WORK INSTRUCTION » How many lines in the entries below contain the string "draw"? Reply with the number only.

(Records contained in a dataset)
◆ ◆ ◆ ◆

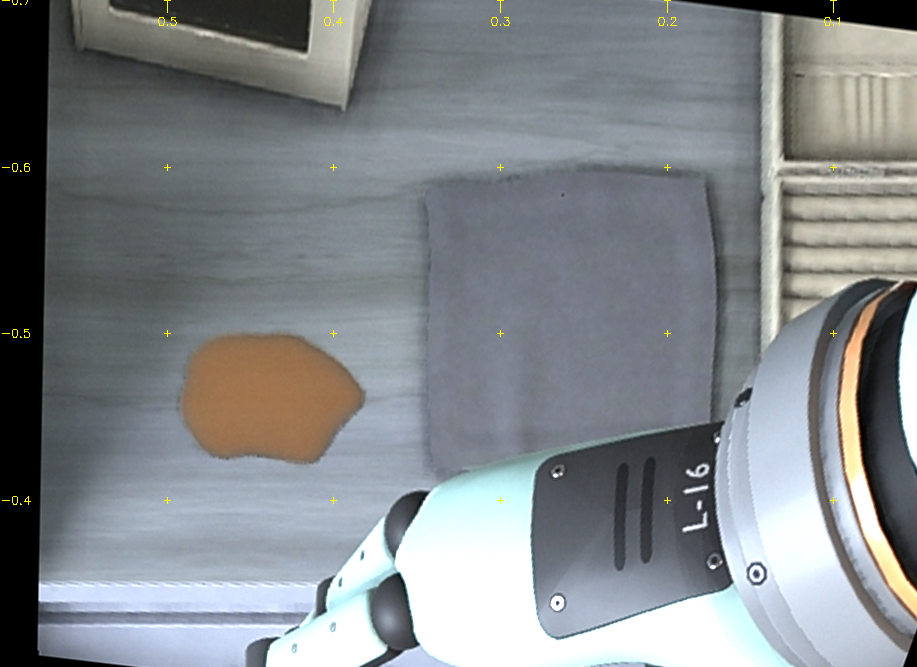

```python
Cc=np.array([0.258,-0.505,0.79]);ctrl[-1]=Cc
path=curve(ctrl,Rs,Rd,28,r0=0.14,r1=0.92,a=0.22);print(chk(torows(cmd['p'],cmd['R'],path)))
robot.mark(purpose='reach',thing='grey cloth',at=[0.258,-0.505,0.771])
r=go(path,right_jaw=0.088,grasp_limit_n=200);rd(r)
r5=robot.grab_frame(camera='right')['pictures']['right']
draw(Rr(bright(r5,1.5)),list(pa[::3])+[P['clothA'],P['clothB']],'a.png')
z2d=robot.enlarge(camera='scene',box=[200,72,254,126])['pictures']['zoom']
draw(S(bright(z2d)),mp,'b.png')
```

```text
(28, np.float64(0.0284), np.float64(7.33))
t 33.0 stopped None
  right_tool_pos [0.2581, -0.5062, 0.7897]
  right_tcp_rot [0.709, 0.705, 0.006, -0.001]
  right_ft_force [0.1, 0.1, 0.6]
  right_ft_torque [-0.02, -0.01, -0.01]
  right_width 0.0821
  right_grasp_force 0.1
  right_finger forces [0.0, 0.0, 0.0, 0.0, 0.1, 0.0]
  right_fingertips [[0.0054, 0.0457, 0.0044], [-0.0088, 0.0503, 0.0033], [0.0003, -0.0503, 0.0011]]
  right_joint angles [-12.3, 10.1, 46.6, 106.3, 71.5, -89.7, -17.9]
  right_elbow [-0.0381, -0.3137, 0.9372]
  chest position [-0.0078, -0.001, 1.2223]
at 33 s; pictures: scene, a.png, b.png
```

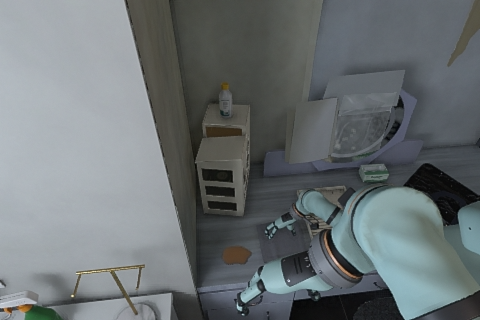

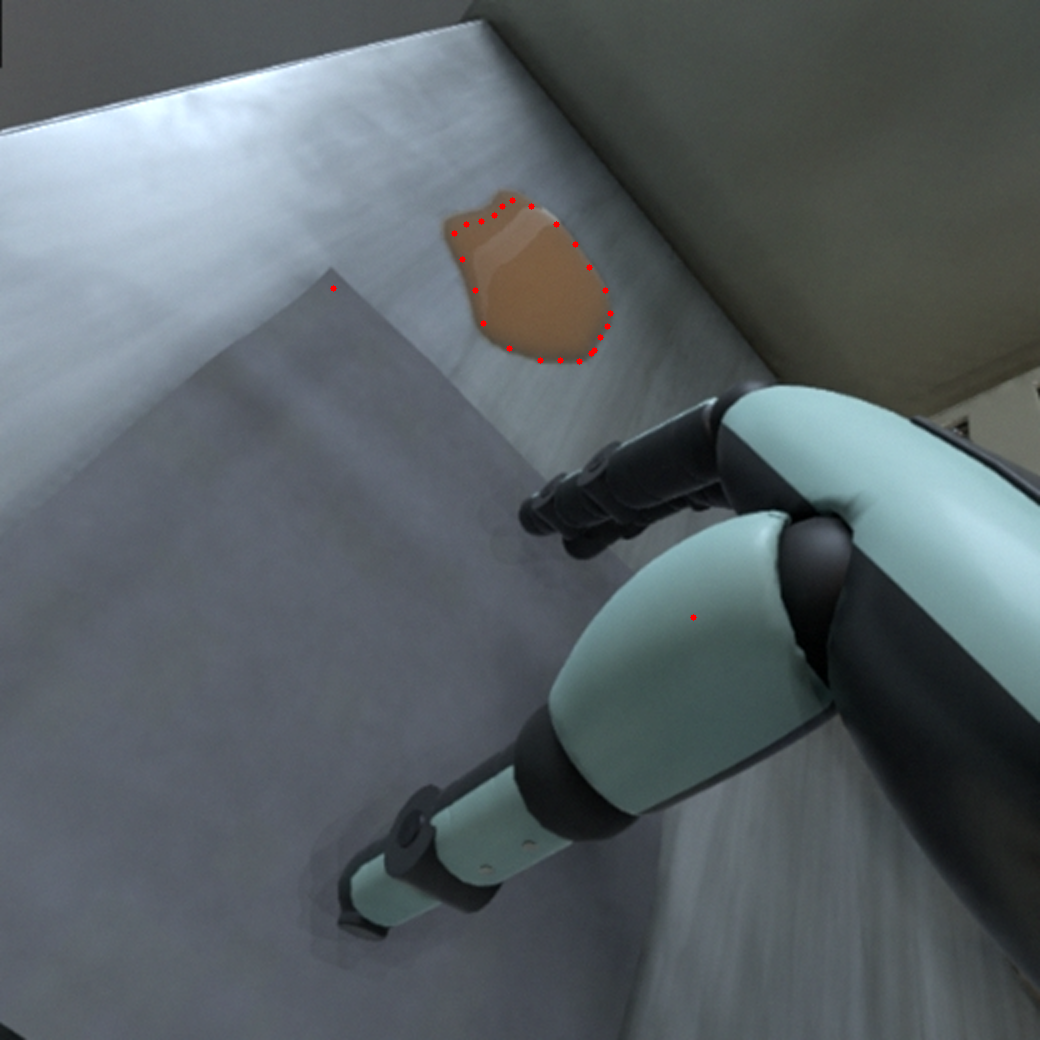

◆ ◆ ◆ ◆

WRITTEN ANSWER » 2